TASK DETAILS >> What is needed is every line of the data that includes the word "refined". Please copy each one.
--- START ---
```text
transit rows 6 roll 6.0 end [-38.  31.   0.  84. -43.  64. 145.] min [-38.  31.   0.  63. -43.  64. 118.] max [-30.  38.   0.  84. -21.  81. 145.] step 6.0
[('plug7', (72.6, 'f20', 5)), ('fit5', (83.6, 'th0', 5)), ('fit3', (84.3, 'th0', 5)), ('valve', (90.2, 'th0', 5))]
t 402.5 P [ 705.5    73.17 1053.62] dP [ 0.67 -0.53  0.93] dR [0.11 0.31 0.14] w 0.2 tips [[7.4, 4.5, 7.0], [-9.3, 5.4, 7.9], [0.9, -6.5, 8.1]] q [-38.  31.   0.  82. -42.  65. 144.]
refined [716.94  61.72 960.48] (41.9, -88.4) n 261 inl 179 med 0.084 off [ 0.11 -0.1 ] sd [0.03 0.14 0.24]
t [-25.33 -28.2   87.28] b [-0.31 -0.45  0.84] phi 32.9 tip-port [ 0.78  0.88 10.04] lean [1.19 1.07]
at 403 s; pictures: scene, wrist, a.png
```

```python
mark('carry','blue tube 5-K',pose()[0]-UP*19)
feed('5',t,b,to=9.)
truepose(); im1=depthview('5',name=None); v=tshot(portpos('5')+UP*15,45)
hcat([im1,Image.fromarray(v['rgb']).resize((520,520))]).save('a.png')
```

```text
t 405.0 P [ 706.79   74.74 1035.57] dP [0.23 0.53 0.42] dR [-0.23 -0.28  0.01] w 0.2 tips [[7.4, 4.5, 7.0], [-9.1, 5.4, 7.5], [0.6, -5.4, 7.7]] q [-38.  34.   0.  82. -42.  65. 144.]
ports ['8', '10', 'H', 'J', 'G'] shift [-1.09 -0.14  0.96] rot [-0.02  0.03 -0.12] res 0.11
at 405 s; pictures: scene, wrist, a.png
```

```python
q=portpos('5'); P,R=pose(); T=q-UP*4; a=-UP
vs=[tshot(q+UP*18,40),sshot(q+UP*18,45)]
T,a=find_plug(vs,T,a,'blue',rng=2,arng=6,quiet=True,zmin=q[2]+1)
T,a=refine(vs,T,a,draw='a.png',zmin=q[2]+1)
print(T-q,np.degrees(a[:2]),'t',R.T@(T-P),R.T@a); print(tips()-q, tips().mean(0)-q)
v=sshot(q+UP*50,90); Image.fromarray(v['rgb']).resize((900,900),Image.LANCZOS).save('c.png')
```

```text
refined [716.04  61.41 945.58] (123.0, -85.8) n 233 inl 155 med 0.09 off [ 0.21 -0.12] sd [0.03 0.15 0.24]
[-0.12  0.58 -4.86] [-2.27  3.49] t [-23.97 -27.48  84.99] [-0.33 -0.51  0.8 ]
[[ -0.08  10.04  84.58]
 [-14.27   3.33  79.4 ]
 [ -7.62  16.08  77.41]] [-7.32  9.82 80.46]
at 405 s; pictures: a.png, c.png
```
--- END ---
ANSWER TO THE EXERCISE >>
refined [716.94  61.72 960.48] (41.9, -88.4) n 261 inl 179 med 0.084 off [ 0.11 -0.1 ] sd [0.03 0.14 0.24]
refined [716.04  61.41 945.58] (123.0, -85.8) n 233 inl 155 med 0.09 off [ 0.21 -0.12] sd [0.03 0.15 0.24]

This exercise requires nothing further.